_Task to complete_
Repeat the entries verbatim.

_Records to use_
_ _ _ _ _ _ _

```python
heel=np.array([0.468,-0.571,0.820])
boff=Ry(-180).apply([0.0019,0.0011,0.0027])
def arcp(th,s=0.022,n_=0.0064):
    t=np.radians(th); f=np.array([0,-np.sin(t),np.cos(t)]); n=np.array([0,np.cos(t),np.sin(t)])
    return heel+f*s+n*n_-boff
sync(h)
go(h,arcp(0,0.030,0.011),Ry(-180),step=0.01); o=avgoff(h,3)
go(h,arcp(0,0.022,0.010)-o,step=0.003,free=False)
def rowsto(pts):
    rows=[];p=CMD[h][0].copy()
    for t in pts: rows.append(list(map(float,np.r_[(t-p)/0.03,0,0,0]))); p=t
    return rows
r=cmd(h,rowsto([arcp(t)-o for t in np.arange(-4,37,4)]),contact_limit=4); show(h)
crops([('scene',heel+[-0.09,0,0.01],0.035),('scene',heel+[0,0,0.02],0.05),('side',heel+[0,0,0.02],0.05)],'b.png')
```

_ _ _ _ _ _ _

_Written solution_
```python
heel=np.array([0.468,-0.571,0.820])
boff=Ry(-180).apply([0.0019,0.0011,0.0027])
def arcp(th,s=0.022,n_=0.0064):
    t=np.radians(th); f=np.array([0,-np.sin(t),np.cos(t)]); n=np.array([0,np.cos(t),np.sin(t)])
    return heel+f*s+n*n_-boff
sync(h)
go(h,arcp(0,0.030,0.011),Ry(-180),step=0.01); o=avgoff(h,3)
go(h,arcp(0,0.022,0.010)-o,step=0.003,free=False)
def rowsto(pts):
    rows=[];p=CMD[h][0].copy()
    for t in pts: rows.append(list(map(float,np.r_[(t-p)/0.03,0,0,0]))); p=t
    return rows
r=cmd(h,rowsto([arcp(t)-o for t in np.arange(-4,37,4)]),contact_limit=4); show(h)
crops([('scene',heel+[-0.09,0,0.01],0.035),('scene',heel+[0,0,0.02],0.05),('side',heel+[0,0,0.02],0.05)],'b.png')
```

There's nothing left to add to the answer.